The sharing economy is projected to grow to $335 billion in 2025, with technology enabling the sweeping changes that collaborative consumption will bring with it. But how is the sharing economy going to impact people, business and environment?
Underutilised assets such as hardware, homes and cars are abundantly available — but why would people and businesses want to share these? Let’s have a look at the incentives and benefits that the sharing economy has on individuals as well as businesses.
Buying vs Renting vs Sharing
Buying: Let’s use the example of an adult living in a city who owns a car. We know that 90% of the time, a car is parked and unused; however, insurance, road tax, parking and most likely, the car payments have to be made every month. So, whether or not this car is used, the owner will have to make significant payments towards the vehicle.

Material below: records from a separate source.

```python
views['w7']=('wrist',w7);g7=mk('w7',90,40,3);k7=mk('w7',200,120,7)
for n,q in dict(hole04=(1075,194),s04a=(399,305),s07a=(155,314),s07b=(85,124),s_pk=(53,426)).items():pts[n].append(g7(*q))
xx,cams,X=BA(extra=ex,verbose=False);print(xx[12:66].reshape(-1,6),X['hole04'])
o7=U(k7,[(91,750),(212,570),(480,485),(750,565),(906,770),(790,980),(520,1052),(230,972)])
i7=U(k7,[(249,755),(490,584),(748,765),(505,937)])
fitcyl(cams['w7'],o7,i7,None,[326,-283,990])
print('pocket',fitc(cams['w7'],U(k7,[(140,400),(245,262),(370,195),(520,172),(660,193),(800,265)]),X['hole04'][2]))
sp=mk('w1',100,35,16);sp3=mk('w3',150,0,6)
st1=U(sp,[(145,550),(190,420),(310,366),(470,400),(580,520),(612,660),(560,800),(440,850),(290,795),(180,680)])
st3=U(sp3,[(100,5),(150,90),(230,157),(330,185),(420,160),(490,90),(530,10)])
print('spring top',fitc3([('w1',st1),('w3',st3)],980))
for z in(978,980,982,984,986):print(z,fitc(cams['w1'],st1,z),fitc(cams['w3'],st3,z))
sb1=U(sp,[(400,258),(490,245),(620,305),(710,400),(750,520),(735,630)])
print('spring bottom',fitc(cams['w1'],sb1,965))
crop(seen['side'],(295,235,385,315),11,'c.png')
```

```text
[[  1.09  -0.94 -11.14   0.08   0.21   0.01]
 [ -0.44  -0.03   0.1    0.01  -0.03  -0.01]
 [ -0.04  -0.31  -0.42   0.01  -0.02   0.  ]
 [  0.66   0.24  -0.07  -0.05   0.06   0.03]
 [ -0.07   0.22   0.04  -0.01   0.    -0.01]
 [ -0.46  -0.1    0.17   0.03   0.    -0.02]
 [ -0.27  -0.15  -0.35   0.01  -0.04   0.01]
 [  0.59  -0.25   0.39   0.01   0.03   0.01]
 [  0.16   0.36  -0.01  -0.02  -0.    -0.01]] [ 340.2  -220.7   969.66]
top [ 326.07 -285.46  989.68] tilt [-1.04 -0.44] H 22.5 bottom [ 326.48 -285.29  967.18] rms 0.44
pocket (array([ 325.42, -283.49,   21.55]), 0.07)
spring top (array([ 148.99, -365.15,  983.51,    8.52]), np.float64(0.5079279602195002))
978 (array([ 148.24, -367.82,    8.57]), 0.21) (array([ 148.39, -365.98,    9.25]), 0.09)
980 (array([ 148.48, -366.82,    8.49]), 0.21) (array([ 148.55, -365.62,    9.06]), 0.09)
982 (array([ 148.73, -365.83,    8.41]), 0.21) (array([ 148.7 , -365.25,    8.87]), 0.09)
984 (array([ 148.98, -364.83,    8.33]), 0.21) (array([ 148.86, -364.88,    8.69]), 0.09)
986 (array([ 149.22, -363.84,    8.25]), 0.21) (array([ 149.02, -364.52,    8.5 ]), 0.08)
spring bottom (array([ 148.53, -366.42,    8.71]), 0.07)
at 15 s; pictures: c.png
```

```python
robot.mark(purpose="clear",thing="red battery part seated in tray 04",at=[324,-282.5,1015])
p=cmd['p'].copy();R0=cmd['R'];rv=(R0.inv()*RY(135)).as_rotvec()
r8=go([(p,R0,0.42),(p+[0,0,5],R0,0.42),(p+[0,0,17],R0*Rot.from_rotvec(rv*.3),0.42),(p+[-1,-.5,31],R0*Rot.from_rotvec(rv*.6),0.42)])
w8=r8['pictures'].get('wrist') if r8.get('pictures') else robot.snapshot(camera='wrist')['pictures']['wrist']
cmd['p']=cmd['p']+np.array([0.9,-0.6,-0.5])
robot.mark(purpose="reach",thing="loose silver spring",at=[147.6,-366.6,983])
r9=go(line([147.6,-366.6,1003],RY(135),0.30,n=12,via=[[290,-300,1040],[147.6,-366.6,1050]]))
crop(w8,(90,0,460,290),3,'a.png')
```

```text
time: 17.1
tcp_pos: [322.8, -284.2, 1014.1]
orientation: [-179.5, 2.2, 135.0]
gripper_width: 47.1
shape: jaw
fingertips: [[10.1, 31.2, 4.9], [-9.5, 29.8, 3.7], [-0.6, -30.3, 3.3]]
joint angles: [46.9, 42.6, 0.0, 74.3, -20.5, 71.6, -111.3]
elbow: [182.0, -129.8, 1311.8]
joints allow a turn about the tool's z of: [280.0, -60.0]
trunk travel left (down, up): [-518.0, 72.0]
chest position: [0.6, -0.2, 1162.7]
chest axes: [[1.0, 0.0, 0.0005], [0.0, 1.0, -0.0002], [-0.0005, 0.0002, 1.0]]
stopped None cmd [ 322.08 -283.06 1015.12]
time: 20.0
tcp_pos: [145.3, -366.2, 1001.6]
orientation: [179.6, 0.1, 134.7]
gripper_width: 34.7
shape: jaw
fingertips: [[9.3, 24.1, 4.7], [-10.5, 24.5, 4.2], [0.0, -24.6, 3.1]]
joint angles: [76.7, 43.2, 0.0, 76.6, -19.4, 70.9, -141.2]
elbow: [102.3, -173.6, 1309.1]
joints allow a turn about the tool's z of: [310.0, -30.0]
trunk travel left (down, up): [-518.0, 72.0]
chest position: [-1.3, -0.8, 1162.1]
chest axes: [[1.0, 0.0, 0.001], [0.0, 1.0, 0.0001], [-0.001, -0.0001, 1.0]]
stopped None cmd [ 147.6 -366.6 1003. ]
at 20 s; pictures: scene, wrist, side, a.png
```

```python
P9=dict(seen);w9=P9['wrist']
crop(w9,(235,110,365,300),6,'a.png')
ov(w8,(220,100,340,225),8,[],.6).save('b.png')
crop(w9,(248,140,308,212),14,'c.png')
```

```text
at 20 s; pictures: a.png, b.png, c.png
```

Renting: You could of course choose to rent a car for the 10% of the time you need it, but it comes with the hassle, and mostly, cost. But most importantly, rental companies have thousands of cars that also sit idle for a significant amount of time. One of the biggest issues with this model is that of course, the thousands of cars that rental companies purchase also impact the environment and mostly benefit the businesses with the high cost of renting.
Sharing: Imagine if the adult living in the city could sign up to a technology platform that helps them rent their car out to people living in the same city. The platform connects the car owner with people who require a car and don’t own one. Let’s say the car’s underutilisation decreases by 50% and the owner is able to pay the insurance, the road tax and half of the car payments from the money paid by other users. The technology company provides the means to be able to easily share the car with card entry, driver’s insurance and added mileage payments.
Now let’s examine a hardware owner. A 21-year-old Gamer owns a Gaming PC with a Graphics Card, the gamer only uses his PC 25% of the time, the rest of the time, his PC sits idle. The majority of the impact to the environment has already occurred in the manufacturing and delivery process of the PC and its different components. The cost to the student for the PC was £1500. Our student realises that his hardware could make him some extra money by renting it out to an organisation that requires spare computing power in order to render short animations, deploy Machine Learning models or run a medical research project. Through a technology platform like CUDOS, our student signs up to the application that utilises his spare computing power when the PC is not being used for Gaming. Our student is then paid for the computing power by the organisation who is consuming it for the deployment of Machine Learning models.
Cost Saving Benefits
Let’s look at the organisation who needs spare computing power for Machine Learning Deployment. It’s a start-up, and they don’t have the funds to pay for the hardware upfront, but in order for the business to be a success, and deliver the best work to their clients, they need spare compute power desperately. The organisation signs up to CUDOS where they are able to purchase exactly the amount of computing power they need, contract-free — the deployment work is automatically shared out between 10 suppliers, and the company pays them a fee for the use of their hardware. The Start-Up is able to achieve their goals without having to buy, or rent computing power which can be costly, and the suppliers — in this example gamers — are able to buy their next game or keep the funds for a Graphics Card upgrade.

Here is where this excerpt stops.